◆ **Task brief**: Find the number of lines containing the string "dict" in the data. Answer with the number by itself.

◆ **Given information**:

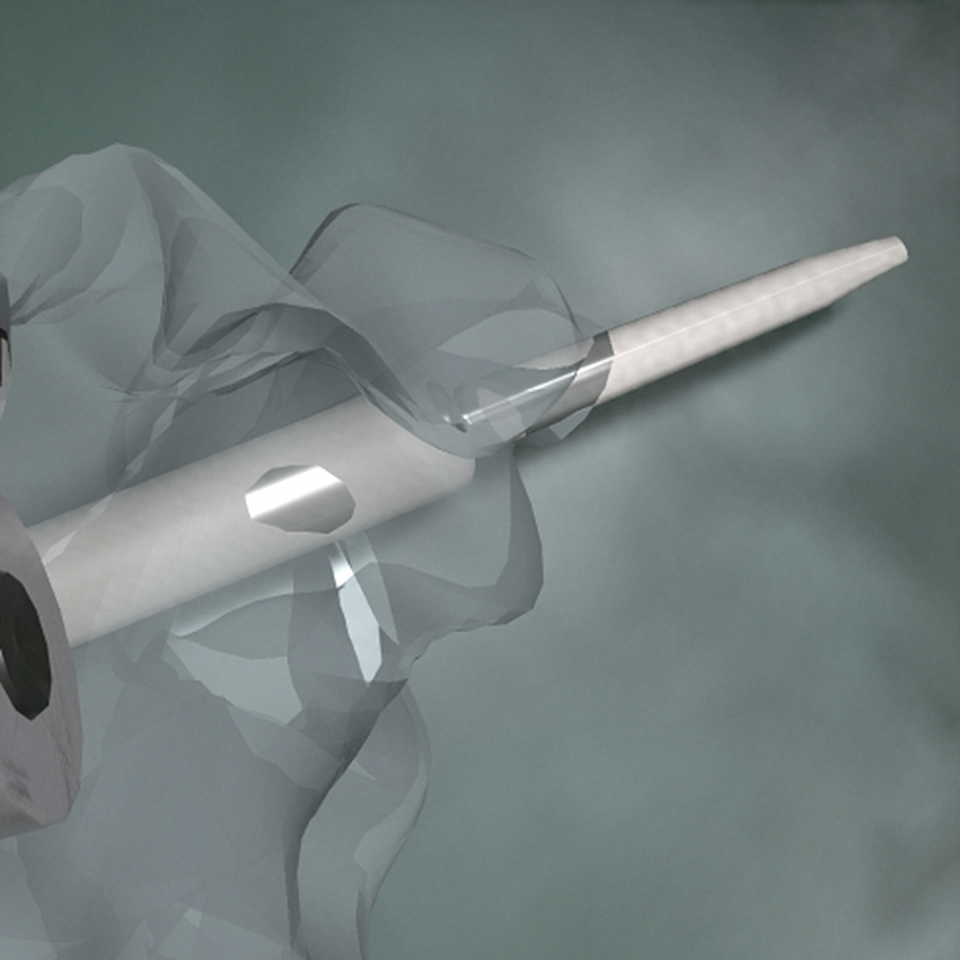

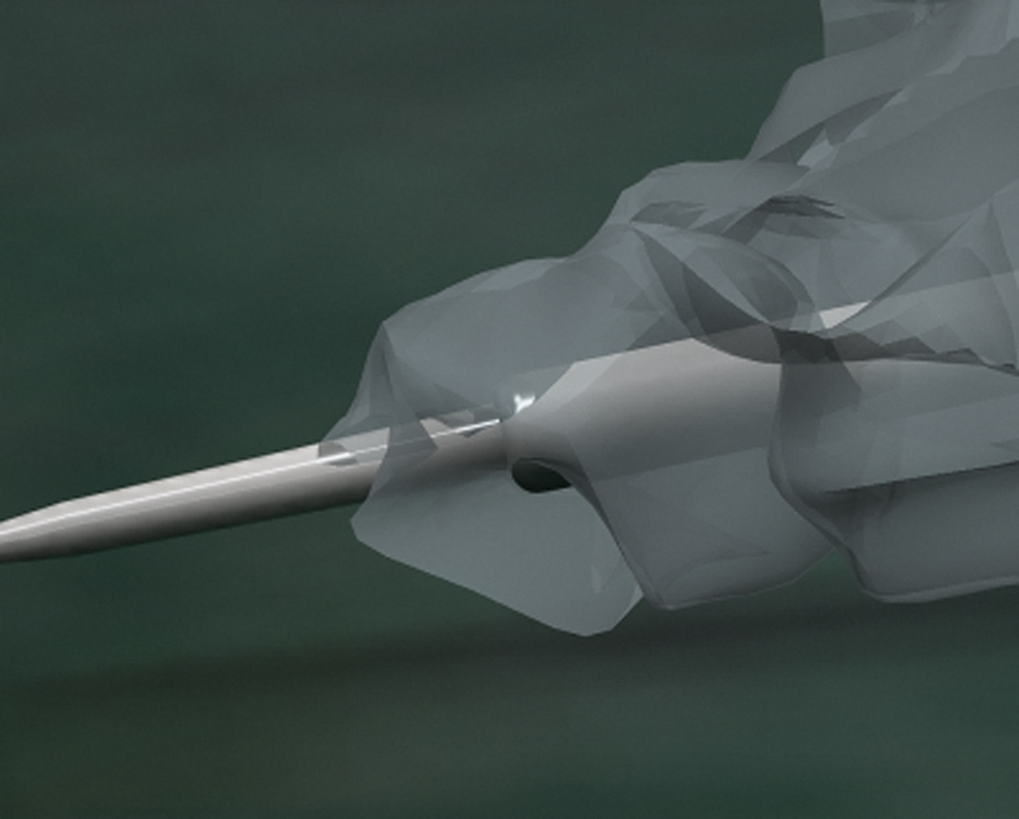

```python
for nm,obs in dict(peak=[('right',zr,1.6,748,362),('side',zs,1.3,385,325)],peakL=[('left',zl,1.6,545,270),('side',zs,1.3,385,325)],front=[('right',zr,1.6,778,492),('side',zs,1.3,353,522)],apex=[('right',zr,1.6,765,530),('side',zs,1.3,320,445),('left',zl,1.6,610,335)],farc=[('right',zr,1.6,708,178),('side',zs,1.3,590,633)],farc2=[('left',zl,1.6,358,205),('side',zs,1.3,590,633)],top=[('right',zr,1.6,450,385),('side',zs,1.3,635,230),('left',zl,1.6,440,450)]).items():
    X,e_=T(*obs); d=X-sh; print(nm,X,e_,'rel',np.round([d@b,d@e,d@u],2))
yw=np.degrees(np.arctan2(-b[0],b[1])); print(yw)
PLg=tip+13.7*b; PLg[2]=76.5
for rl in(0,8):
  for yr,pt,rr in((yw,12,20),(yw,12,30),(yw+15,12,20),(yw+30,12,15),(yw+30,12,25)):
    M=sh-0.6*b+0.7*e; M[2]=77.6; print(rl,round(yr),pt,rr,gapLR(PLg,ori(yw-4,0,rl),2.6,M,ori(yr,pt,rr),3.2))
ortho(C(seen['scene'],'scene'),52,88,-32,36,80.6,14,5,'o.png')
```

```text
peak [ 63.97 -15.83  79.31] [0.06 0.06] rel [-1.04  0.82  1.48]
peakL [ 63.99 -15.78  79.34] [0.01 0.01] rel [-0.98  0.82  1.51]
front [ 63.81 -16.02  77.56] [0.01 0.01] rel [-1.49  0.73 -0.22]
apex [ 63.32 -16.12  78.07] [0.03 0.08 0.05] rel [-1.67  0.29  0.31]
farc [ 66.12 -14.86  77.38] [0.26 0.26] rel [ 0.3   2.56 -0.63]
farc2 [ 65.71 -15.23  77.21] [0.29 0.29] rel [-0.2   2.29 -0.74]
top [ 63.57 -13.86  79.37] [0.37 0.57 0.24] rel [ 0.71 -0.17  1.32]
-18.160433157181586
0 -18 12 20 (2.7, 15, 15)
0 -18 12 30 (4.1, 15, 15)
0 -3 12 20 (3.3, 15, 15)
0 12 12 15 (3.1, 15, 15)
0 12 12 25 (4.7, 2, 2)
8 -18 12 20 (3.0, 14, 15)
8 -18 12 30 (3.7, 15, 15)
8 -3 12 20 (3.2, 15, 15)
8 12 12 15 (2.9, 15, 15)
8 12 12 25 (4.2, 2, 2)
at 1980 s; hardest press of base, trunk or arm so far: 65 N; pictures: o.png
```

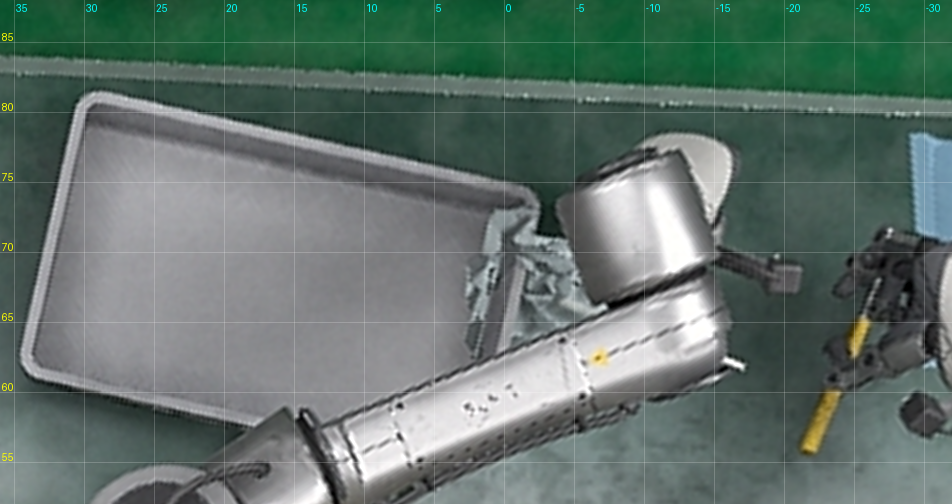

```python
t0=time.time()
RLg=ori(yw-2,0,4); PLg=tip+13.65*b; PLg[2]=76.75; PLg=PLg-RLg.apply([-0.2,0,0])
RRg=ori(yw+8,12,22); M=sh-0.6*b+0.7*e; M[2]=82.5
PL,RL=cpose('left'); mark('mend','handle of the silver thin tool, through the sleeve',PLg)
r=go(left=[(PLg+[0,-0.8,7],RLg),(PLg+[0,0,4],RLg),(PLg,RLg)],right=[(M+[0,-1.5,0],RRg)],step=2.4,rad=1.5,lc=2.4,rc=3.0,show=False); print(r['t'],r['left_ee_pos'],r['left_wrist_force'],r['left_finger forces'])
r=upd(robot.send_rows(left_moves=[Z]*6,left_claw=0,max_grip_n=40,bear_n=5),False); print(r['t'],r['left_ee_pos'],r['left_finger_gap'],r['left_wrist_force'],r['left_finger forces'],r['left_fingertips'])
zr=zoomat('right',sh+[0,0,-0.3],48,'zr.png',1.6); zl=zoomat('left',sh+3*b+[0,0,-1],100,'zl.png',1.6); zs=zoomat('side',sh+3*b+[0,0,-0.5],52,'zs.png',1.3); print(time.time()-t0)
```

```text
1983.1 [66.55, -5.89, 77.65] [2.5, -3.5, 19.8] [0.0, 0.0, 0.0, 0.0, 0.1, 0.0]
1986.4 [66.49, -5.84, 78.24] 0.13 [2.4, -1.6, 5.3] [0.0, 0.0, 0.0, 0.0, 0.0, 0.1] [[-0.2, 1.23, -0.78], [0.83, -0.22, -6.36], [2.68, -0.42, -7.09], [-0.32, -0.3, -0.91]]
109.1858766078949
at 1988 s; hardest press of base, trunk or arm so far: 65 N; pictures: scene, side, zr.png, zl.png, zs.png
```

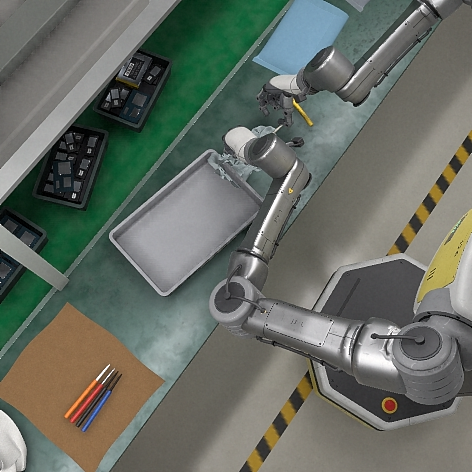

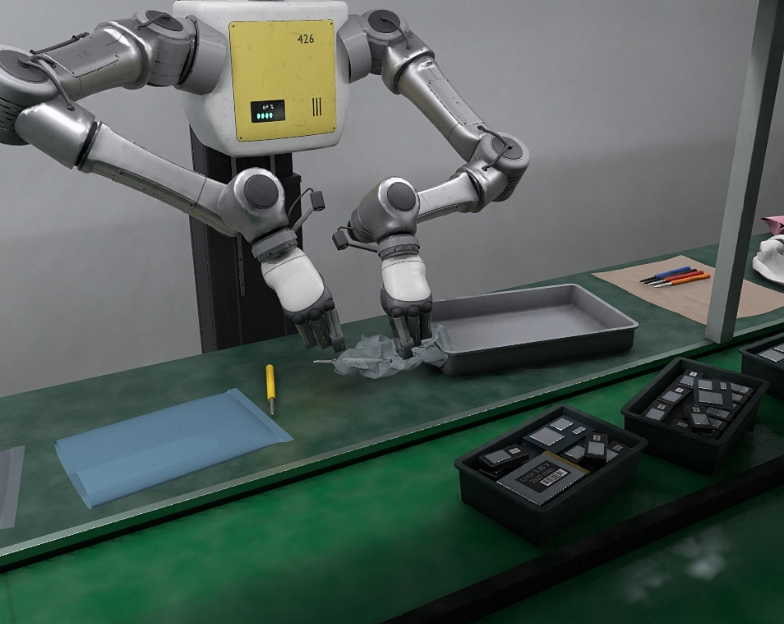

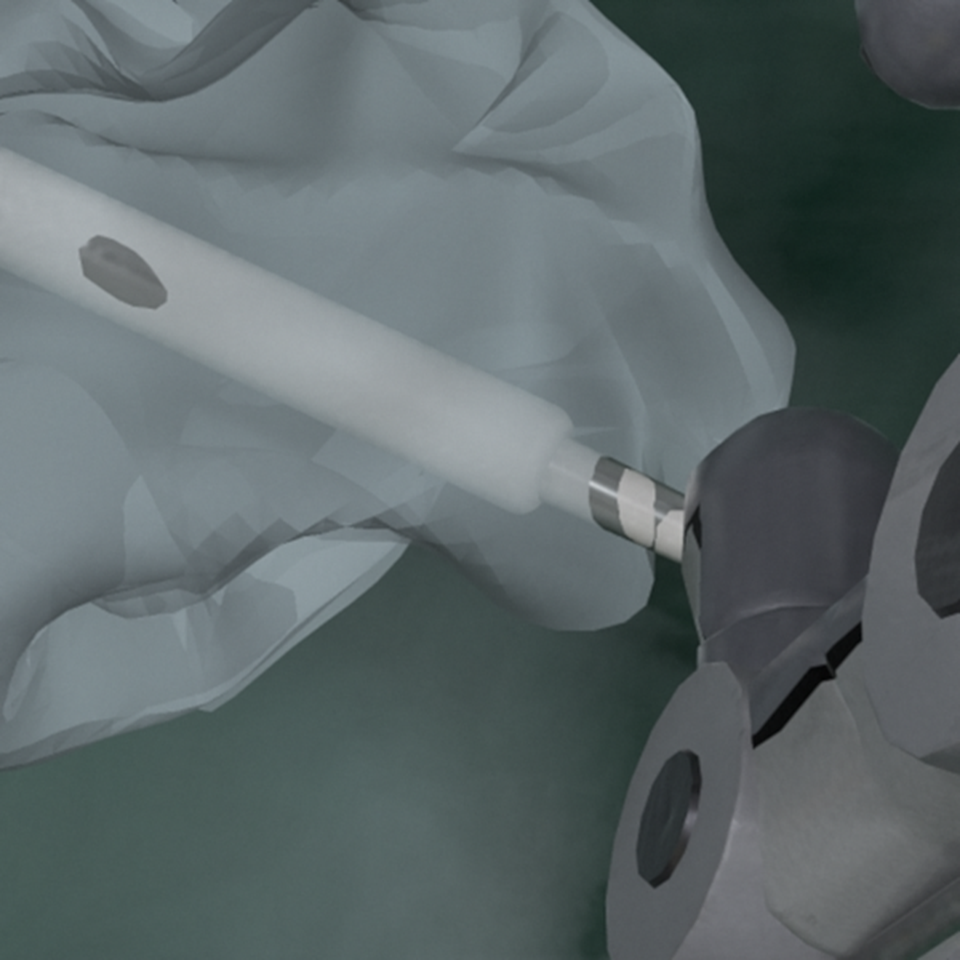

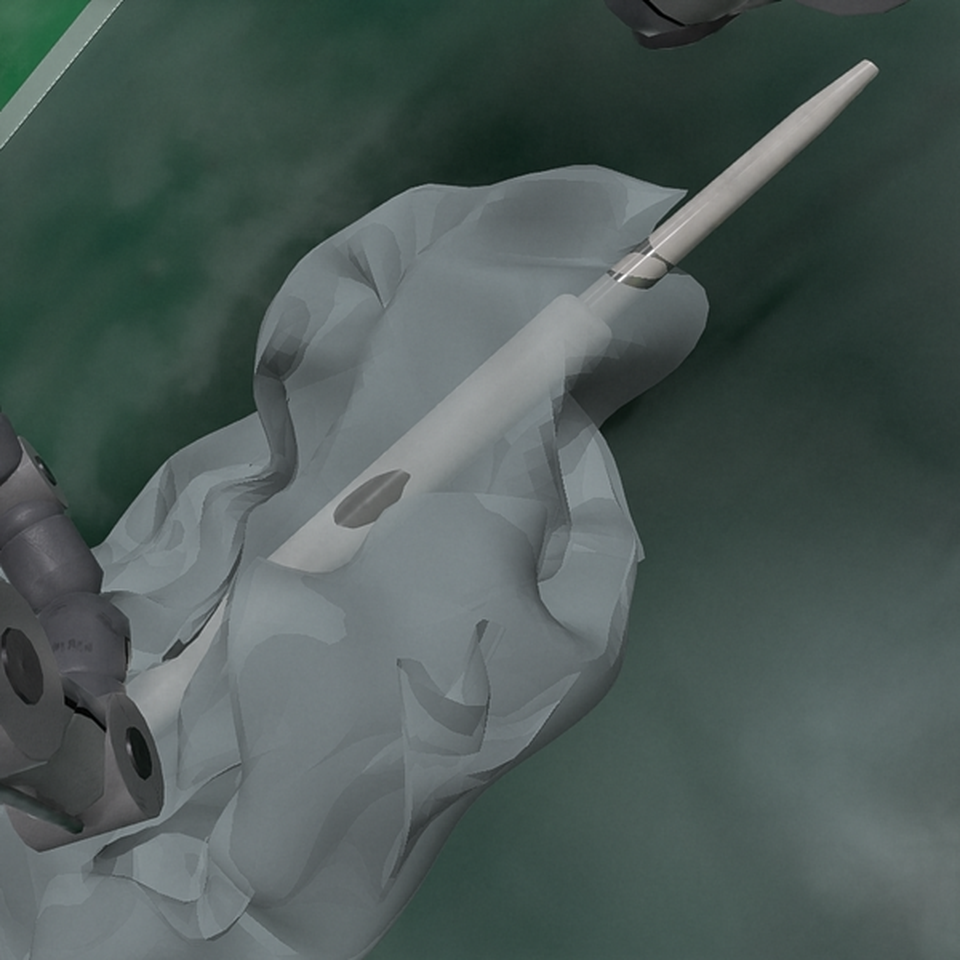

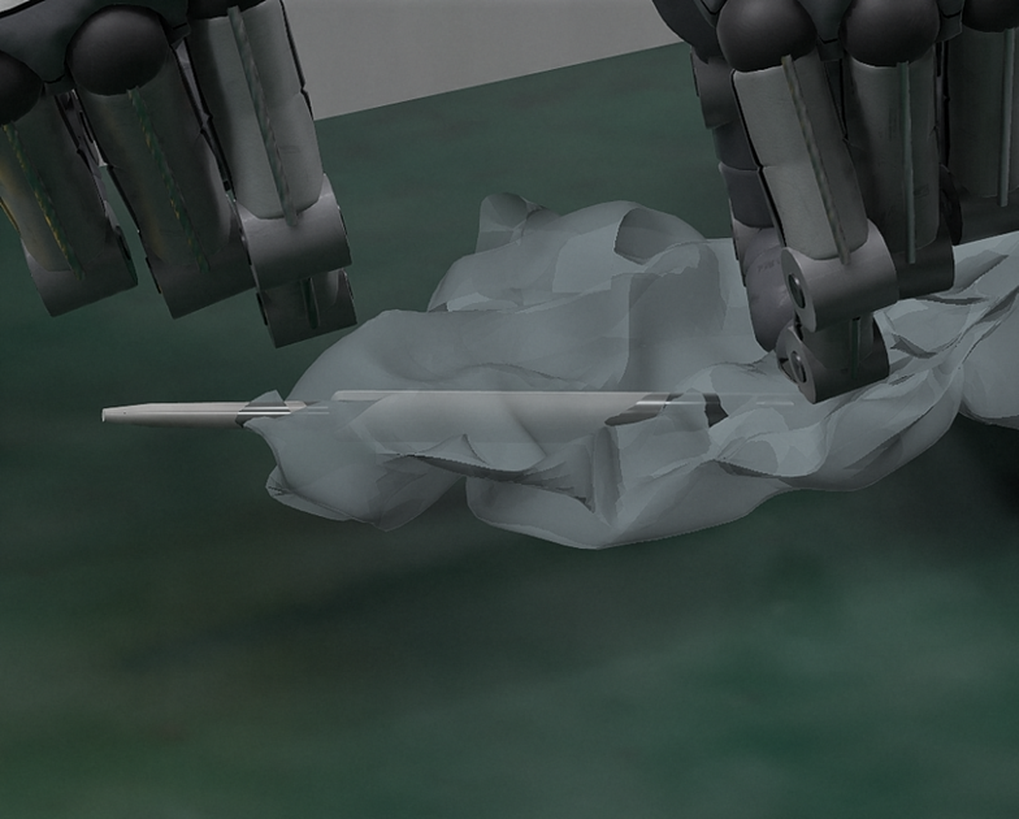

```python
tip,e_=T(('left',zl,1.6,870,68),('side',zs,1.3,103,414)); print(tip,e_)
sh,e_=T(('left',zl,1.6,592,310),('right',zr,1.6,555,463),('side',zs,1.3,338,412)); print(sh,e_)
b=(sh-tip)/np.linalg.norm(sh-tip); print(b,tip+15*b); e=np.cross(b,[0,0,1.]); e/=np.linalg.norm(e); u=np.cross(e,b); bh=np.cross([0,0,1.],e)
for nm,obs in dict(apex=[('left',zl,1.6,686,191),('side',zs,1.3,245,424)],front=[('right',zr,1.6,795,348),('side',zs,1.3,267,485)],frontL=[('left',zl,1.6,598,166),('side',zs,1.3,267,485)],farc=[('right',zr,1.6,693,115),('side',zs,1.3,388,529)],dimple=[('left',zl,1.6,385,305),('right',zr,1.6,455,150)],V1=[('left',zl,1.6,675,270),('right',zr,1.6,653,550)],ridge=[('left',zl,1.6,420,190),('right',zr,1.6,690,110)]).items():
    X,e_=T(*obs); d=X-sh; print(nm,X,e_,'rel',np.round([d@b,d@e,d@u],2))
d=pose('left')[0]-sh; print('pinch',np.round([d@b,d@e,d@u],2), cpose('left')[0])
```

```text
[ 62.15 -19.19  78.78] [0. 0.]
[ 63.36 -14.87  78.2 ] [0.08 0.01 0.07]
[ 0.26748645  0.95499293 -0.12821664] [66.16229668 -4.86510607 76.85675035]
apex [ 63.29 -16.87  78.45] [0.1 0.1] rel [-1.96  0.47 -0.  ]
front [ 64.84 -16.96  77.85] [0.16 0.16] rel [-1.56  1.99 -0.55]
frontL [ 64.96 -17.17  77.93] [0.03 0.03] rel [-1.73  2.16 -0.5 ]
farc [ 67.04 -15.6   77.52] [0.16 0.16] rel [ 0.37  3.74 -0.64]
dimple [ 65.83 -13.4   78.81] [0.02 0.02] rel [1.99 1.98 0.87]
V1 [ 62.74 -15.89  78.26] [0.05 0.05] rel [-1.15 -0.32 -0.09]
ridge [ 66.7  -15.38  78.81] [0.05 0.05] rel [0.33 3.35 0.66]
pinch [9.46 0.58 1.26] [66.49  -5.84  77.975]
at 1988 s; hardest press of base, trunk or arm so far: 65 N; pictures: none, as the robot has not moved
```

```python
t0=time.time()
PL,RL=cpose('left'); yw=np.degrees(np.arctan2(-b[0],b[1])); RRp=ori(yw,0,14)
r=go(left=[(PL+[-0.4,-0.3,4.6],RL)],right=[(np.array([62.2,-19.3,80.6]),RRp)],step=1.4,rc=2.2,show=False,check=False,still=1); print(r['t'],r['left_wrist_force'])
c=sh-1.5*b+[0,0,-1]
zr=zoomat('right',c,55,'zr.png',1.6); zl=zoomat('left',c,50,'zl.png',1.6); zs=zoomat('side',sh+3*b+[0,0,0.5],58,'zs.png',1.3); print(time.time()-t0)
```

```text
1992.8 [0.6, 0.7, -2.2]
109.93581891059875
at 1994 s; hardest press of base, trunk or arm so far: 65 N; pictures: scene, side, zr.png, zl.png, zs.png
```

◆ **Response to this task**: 2